High-performance CO2 separation membranes: comparison of graphene oxide and carboxylated graphene oxide nanofillers

As an emerging nanomaterial, graphene oxide (GO) has gained a special interest in the field of nanocomposite membranes for gas separation. However, its agglomeration within the polymer matrix inhibits its beneficial effects. In the present study, the effect of increased oxygenated groups of GO on its agglomeration tendency and the gas separation properties of the resultant mixed matrix membrane (MMM) was investigated for the first time. GO and carboxylated GO (GO-COOH) were incorporated into polysulfone (PSU), and the two types of membranes were compared in terms of nanofiller dispersion, chemical and crystalline structure, tensile and thermal properties, and CO2/CH4 separation.
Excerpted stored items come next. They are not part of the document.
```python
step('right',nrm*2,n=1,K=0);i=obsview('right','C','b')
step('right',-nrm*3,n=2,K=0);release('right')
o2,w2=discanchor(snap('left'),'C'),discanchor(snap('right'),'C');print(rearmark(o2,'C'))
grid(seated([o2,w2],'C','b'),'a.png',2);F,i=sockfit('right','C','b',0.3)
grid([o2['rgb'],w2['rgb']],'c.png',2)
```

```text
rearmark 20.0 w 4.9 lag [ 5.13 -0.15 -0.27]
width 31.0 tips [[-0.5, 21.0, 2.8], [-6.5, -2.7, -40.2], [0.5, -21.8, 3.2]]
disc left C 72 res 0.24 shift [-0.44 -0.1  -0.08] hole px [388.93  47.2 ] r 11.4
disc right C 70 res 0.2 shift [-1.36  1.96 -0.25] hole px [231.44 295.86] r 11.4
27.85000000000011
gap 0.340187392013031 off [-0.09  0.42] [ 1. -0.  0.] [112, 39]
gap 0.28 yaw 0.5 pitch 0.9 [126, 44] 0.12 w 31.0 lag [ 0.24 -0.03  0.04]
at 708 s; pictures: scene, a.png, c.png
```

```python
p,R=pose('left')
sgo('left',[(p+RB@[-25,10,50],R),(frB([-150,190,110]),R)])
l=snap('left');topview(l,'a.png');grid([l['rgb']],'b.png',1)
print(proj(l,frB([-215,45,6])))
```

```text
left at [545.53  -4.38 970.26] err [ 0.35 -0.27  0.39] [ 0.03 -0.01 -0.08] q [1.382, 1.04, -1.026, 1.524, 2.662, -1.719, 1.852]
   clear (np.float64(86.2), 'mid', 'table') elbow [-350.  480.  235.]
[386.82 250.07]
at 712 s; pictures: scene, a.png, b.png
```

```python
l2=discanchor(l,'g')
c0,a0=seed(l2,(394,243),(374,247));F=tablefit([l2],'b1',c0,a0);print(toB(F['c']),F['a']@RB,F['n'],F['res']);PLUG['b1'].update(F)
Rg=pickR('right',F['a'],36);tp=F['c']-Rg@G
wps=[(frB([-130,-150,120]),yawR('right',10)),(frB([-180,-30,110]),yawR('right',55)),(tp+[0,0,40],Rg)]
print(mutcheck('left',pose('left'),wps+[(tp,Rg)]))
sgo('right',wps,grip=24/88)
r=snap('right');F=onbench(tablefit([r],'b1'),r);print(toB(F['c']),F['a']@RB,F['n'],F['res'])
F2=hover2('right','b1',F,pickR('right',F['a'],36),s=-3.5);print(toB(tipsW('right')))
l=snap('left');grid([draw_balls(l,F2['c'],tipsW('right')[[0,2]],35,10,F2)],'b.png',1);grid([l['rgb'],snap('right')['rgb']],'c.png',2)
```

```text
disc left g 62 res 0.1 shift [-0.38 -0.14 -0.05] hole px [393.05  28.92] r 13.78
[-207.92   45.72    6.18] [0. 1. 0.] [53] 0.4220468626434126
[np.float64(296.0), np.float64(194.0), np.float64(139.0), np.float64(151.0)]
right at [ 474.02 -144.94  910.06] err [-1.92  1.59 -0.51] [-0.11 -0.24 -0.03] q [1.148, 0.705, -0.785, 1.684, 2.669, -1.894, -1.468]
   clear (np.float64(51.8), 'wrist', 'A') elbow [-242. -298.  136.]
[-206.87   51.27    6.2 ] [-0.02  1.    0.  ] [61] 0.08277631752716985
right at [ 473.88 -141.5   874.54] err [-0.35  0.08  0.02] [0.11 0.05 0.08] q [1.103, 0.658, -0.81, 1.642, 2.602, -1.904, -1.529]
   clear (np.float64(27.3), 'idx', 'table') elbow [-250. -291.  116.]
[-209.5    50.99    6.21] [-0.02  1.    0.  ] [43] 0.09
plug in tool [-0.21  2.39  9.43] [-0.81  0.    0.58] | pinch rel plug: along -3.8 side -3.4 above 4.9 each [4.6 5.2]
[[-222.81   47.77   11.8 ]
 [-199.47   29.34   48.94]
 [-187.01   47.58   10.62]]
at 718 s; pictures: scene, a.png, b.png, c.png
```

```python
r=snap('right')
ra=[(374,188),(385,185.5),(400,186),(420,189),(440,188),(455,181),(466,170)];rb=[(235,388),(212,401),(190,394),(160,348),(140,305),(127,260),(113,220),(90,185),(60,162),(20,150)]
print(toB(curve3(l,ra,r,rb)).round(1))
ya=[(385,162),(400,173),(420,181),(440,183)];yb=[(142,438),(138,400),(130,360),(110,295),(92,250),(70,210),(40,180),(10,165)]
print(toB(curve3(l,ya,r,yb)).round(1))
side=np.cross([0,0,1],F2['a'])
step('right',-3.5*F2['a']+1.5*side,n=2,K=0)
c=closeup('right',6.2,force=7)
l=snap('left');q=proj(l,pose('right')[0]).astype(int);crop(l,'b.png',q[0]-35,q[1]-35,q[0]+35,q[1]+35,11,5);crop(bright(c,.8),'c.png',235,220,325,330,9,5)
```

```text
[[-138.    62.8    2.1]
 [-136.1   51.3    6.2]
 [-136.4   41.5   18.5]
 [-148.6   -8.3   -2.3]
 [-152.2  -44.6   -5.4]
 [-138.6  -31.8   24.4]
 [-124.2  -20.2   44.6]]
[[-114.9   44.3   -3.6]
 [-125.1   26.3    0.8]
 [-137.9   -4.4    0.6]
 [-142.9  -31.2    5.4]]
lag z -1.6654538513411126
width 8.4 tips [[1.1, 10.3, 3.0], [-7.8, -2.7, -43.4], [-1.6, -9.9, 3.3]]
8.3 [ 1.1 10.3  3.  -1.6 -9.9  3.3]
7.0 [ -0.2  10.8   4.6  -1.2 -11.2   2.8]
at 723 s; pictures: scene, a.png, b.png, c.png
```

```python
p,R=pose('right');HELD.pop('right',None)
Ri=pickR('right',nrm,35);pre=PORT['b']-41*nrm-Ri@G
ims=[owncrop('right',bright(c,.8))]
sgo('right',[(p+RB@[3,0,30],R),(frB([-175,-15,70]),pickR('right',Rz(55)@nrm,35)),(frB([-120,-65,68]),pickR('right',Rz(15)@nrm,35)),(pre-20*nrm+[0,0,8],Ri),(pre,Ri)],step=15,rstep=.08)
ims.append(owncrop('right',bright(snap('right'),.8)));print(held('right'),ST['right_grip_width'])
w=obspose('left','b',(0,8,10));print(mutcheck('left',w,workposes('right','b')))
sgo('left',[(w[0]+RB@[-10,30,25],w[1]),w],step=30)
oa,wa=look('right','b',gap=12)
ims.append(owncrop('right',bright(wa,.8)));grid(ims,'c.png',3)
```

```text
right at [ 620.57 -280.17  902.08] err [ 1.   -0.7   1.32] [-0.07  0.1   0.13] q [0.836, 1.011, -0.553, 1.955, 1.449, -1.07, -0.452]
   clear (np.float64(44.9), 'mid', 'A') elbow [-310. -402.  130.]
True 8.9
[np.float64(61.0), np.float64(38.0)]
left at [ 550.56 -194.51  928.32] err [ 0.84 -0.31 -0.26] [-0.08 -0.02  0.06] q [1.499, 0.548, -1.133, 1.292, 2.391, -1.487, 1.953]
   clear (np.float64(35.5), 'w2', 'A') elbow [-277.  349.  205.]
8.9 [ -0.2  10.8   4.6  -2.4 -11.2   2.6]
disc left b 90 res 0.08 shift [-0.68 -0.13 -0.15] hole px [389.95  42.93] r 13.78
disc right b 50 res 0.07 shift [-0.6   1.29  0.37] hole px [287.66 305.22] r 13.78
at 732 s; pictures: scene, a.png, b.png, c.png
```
The homogenous dispersion of GO-COOH compared to GO led to the higher tensile strength, elastic modulus, and thermal stability of the MMM. The PSU/GO-COOH membrane at an optimal nanofiller concentration exhibited significantly higher CO2 permeability and CO2/CH4 selectivity in both pure and mixed gas experiments. Using CO2/CH4 mixed gas with a 40/60 volume ratio, the PSU/0.2% GO-COOH membrane provided a permeability of 55.20 barrer and a CO2 selectivity of 280.20, which were almost 18 and 29 times, respectively, higher than those of the neat PSU membrane. The performance of the mentioned membrane was significantly superior to those of the previous literature and surpassed the 2019-updated Robeson upper bound.

Automated summary

This study investigated the effect of increased oxygenated groups of graphene oxide (GO) on its agglomeration tendency and gas separation properties of mixed matrix membranes (MMMs). It was found that carboxylated GO (GO-COOH) exhibited better dispersion compared to GO, leading to higher tensile strength, elastic modulus, and thermal stability of the MMM. The PSU/0.2% GO-COOH membrane showed significantly improved CO2 permeability and CO2/CH4 selectivity, surpassing previous literature and the 2019-updated Robeson upper bound.